BLASE J. TOTO AND BETTY TOTO, PLAINTIFFS-APPELLANTS,
v.
SHERIFF'S OFFICER ROLANDO ENSUAR, SHERIFF'S OFFICER MICHAEL SCHULZE, DEFENDANTS-RESPONDENTS, AND MONMOUTH COUNTY SHERIFF JOSEPH W. OXLEY, MONMOUTH COUNTY SHERIFF'S OFFICE, DEFENDANTS.



On appeal from the Superior Court of New Jersey, Law Division, Monmouth County, MONL-1836-03.

Per curiam.

NOT FOR PUBLICATION WITHOUT THE APPROVAL OF THE APPELLATE DIVISION

Argued Telephonically May 15, 2007

Before Judges Winkelstein, Fuentes and Baxter.

Plaintiff Blase Toto claims that on May 3, 2001, he was assaulted and falsely arrested in the Monmouth County Courthouse by defendant sheriff's officers Rolando Ensuar and Michael Schulze.*fn1 He alleged in his complaint that his injuries met the verbal threshold requirements of the New Jersey Tort Claims Act (Act), N.J.S.A. 59:1-1 to 12-3.

The case was tried from February 22 through March 1, 2006; the jury returned a verdict for defendants.*fn2 On appeal, plaintiff claims that the trial judge erred by instructing the jury that his willful misconduct claims were subject to the verbal threshold; and, that even if his claims were subject to the verbal threshold, he demonstrated "significantly-restricted neck movement, and back pain, which meet the requirement for a substantial bodily function loss" and thus vaulted the threshold. Having reviewed the record and applied the applicable law, we affirm.

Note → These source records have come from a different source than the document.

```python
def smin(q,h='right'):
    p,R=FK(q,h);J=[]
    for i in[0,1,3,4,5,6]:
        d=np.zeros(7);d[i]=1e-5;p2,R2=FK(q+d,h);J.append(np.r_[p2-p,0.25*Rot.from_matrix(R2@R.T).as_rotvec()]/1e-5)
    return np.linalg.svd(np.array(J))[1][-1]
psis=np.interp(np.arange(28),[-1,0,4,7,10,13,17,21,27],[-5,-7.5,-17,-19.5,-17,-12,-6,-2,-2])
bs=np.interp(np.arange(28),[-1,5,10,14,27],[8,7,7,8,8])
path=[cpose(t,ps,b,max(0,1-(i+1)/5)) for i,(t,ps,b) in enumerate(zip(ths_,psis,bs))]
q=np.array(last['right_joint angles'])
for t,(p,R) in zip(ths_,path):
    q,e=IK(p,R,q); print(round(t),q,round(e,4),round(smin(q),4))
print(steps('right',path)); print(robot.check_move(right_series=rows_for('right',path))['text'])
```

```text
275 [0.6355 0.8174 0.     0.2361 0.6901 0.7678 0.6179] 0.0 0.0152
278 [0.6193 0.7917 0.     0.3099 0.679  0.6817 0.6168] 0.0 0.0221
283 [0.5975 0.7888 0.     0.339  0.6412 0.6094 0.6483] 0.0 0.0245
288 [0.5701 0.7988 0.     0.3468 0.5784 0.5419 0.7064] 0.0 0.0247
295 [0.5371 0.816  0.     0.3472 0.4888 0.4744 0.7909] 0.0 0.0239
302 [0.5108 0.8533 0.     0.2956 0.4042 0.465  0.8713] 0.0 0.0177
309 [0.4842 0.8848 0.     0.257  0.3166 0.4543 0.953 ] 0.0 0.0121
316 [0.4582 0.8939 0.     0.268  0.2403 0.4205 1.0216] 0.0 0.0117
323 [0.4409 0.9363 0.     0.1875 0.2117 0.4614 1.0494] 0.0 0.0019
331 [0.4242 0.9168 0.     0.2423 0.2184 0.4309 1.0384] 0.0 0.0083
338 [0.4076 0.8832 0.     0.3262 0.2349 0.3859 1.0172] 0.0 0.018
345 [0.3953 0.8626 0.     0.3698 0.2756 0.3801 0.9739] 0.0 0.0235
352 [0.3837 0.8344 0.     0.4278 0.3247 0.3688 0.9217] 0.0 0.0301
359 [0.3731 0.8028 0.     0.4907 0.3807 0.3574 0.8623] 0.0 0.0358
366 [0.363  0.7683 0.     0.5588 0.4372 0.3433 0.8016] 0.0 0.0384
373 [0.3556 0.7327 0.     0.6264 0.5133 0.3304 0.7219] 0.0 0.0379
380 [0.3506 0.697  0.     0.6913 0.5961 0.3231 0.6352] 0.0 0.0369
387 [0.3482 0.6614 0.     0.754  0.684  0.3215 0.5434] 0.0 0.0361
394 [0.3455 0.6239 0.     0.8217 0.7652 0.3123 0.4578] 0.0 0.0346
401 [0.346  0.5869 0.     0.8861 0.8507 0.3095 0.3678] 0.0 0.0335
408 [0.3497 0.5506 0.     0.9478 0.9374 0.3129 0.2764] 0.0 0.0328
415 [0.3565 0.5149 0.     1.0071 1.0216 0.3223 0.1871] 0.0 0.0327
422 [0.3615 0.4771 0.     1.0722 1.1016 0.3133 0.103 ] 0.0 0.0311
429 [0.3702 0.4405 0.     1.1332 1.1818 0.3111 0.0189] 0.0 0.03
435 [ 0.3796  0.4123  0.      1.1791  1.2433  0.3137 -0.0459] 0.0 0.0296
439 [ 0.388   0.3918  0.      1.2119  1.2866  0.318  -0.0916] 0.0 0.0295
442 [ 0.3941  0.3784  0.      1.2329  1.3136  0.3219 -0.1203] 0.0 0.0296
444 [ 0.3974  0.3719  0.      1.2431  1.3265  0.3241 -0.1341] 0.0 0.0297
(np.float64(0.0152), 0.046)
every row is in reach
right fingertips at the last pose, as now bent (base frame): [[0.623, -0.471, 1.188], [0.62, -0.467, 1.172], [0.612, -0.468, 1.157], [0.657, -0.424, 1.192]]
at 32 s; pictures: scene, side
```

On the morning of May 3, 2001, plaintiff, a chiropractor, arrived at the Monmouth County Courthouse to provide expert testimony in a pending case. He arrived late because he first mistakenly went to another courthouse. Officer Schulze was assigned to the access station of the courthouse where plaintiff entered.

Plaintiff testified that after he placed his bag on the conveyor belt, Schulze asked him to step aside. While he was waiting for Schulze to look through his briefcase, he went to the restroom. When he returned, Schulze told him to put out his hand; Schulze "dropped something in it, which [plaintiff] didn't recognize." Schulze said, "you have two choices, either take it to your car or I'm going to confiscate it." Plaintiff testified that he was confused because he had just gone through security in the other courthouse without incident.

Plaintiff described what happened next:

So I took my hand and I went to go turn it over to see what it was and at that point he was like on a heightened alert. He just stood back and he said, don't touch that. I mean it was just like that. It was that startling and it startled me.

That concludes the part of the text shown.